Название: Target in the Night
Автор: Ricardo Piglia
Издательство: Ingram
Жанр: Политические детективы
isbn: 9781941920176
isbn:
“Knives?”
“Knives and bodies. It’s a cemetery down there. Suicides, drunks, Indians, women. Corpses and more corpses at the bottom of the lake. I saw an old man once, his hair long and white, it had kept growing. It looked like tulle in the clear water.” He paused. “The body doesn’t rot in the water, the clothes do, that’s why dead bodies float naked among the weeds. I’ve seen pale corpses on their feet with their eyes open, like big, white fish in an aquarium.”
Had he seen it, or dreamt it? He would suddenly have visions like that, Croce would, and Saldías would realize that the Inspector was already somewhere else, just for a moment, speaking with someone who wasn’t there, chewing furiously on his extinguished cigar stub.
“Not that far away, out there, in the nightmare of the future. They come out of the water,” he said enigmatically, and smiled, as if he had just woken up.

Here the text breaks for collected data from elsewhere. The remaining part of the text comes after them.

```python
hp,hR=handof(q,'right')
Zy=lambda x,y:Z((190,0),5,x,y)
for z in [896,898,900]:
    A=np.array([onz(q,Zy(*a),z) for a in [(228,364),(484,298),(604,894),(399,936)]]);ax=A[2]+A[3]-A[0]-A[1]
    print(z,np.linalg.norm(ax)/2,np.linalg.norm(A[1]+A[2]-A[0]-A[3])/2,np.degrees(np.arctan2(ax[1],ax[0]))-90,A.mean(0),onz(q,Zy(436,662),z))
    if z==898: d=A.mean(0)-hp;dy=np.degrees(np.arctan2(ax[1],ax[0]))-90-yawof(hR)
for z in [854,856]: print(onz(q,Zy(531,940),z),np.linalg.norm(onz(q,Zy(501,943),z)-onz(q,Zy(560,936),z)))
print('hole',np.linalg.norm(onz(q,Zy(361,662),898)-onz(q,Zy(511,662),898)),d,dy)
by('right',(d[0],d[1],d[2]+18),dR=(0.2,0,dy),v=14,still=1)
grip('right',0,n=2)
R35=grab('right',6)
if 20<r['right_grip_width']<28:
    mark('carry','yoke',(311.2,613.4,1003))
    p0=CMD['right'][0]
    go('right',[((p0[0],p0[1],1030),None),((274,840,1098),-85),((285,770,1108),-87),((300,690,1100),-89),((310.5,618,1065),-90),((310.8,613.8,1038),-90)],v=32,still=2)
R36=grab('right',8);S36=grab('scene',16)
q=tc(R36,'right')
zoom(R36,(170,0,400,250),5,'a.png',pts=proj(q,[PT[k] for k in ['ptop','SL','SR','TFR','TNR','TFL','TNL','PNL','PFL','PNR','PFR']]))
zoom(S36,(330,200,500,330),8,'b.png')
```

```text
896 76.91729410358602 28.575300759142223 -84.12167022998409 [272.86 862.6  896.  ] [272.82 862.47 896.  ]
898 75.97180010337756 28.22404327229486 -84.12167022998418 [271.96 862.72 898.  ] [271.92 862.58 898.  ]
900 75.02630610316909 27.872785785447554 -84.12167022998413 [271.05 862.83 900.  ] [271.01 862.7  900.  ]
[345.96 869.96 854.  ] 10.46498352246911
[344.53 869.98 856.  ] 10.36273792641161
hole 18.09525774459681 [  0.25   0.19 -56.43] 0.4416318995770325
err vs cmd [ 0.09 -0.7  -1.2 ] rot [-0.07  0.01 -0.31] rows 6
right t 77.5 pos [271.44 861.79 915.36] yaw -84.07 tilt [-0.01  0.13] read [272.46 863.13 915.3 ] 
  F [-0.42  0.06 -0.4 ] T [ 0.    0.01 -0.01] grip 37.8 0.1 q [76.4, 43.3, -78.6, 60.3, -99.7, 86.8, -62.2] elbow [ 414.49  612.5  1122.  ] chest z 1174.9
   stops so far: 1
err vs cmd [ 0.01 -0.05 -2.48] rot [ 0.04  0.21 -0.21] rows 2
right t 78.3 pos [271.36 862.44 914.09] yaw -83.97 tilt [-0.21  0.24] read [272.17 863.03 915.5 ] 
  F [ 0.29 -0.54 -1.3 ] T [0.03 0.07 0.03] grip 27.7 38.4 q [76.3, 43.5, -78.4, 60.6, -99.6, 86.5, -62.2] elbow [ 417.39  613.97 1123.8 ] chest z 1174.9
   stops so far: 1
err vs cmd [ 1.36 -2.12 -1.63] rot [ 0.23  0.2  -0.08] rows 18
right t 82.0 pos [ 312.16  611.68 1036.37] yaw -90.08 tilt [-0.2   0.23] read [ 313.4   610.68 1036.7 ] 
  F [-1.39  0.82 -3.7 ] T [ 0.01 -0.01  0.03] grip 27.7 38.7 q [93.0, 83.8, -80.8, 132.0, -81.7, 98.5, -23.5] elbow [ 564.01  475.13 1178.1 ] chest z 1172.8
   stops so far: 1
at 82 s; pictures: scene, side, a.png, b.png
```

They looked at each other. Saldías held him in high esteem and understood that Croce would sometimes get suddenly lost in his thoughts. He’d be gone for a moment and always come right back, as if he had psychic narcolepsy. Durán’s body, becoming whiter and more rigid, was like a plaster statue.
“Cover the deceased,” Croce said.
Saldías covered Tony Durán with a sheet.
“They could have thrown him out in a field, left him for the vultures. But they wanted me to see him. They left him on purpose. Why?” Croce looked around the room again, as if seeing it for the first time.
There was no other sign of violence except for a poorly closed drawer, from which a tie was slightly sticking out. Perhaps it was closed quickly and, when he turned around, the killer didn’t see the tie. The Inspector pushed the drawer shut with his hip, sat on the bed, and let his gaze drift through the skylight on the ceiling.
Saldías took inventory of what they found. Five thousand dollars in a wallet; several thousand Argentine pesos stacked on the dresser, next to a watch and a keychain; a pack of Kent cigarettes; a Ronson lighter; a package of Pink Veil prophylactics; a U.S. passport issued to Anthony Durán, born February 5, 1940, in San Juan. There was a cutout from a New York newspaper with the results from the major leagues; a letter written in Spanish by a woman;9 a photograph of the nationalist leader Albizu Campos speaking at a function, the Puerto Rican flag waiving behind him. A photograph of a soldier with round glasses, in a Marine uniform. A book of poetry by Palés Matos, a salsa long-play by Ismael Rivera, dedicated to My friend Tony D. There were a lot of shirts, many pairs of shoes, several jackets, no journal or datebook. Saldías listed off the items to the Inspector.
“What a corpse leaves behind is nothing,” Croce said.
Such is the mystery of these crimes, the surprise of a man who dies unprepared. What did he leave unfinished? Who was the last person he saw? The investigation always starts with the victim, he is the first trace, the dark light.
There was nothing special in the bathroom: a jar of Actemin, a jar of Valium, a box of Tylenol. In the dirty-clothes wicker hamper they found a novel by Ben Benson, The Ninth Hour, a map from the Automobile Club with the roads of the Province of Buenos Aires, a woman’s bra, and a small, nylon bag with American coins.
They went back to the room. They had to prepare a written report before the body was photographed and taken to the morgue for the autopsy. A fairly thankless task that the Inspector delegated to his Assistant.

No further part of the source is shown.